Cook found his answer when he joined Apple in 1998 under CEO Steve Jobs. He connected instantly with the company’s uniquely clear and decisive mission.

“It was just that simple: serve humanity. It was in that moment, after 15 years of searching, something clicked,” Cook said. To illustrate that mission and its challenges, he told a more recent story about rebuffing a shareholder who objected to Apple’s unprofitable environmental initiatives. According to Cook, he ultimately told the critic that he “shouldn’t own Apple stock.”

Cook called on the new MIT grads to marshal their skills to help tackle issues from cancer to inequality to climate change. But he cautioned that “technology alone isn’t the solution. And sometimes it’s even part of the problem.” Among the problems bred by technology, Cook cited were “threats to our security, threats to our privacy, fake news, and social media that becomes anti-social.” He continued that, “Sometimes the very technology that is meant to connect us, divides us.”

As an alternative, Cook reiterated Jobs’ frequent dictum that technology should be guided by the insights of the humanities and liberal arts. “If science is a search in the darkness,” said Cook, “then the humanities are a candle that shows us where we’ve been, and the danger that lies ahead.”

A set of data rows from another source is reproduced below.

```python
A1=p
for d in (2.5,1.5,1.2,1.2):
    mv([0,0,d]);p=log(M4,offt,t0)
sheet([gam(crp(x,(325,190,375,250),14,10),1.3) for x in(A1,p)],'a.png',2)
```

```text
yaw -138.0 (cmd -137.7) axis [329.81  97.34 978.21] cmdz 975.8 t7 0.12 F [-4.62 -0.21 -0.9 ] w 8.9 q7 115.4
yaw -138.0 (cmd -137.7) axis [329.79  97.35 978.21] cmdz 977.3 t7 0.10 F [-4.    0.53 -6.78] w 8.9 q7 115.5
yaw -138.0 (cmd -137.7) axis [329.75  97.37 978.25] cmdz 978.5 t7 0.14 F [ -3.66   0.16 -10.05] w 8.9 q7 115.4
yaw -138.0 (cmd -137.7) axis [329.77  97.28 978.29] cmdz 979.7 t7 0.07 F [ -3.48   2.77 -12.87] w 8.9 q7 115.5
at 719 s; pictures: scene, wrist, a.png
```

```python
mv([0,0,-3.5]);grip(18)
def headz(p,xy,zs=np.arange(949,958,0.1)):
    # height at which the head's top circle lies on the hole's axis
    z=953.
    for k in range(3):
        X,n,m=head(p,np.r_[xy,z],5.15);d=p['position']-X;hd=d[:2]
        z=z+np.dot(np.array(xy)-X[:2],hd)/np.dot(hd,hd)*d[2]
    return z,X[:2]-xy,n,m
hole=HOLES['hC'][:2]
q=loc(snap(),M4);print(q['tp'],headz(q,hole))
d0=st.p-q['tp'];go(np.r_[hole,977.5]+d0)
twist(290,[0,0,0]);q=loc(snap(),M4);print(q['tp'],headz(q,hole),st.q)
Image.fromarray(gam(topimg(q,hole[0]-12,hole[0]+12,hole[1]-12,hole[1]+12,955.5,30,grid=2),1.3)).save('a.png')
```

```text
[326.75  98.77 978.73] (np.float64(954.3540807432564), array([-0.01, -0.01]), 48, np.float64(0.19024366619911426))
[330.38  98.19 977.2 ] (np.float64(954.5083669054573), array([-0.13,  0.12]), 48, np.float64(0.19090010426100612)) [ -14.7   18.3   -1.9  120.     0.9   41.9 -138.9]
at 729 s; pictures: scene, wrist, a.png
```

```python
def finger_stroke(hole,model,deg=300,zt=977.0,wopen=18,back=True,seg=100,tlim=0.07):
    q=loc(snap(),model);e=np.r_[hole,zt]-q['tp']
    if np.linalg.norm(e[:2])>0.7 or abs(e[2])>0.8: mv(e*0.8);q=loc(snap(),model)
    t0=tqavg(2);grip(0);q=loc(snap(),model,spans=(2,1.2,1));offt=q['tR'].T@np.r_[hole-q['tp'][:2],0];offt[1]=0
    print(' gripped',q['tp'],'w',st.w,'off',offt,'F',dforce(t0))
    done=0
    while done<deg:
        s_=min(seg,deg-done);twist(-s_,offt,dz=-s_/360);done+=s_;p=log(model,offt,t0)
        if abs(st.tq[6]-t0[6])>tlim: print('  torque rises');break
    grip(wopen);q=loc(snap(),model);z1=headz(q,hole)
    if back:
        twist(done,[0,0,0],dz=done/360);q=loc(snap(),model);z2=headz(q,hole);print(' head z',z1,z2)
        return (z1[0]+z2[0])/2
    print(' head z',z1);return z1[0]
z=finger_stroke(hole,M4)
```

Though the road ahead is fraught, Cook said he is “optimistic, because I believe in your generation, your passion, your journey.”

Cook’s speech wasn’t all grim warnings and grand challenges. He also worked in mild jabs at both Windows computers and President Donald Trump, applauding MIT pranksters who had “obviously . . . taken over the President’s Twitter account. I can tell college students are behind it because most of the tweets happen at 3 a.m.”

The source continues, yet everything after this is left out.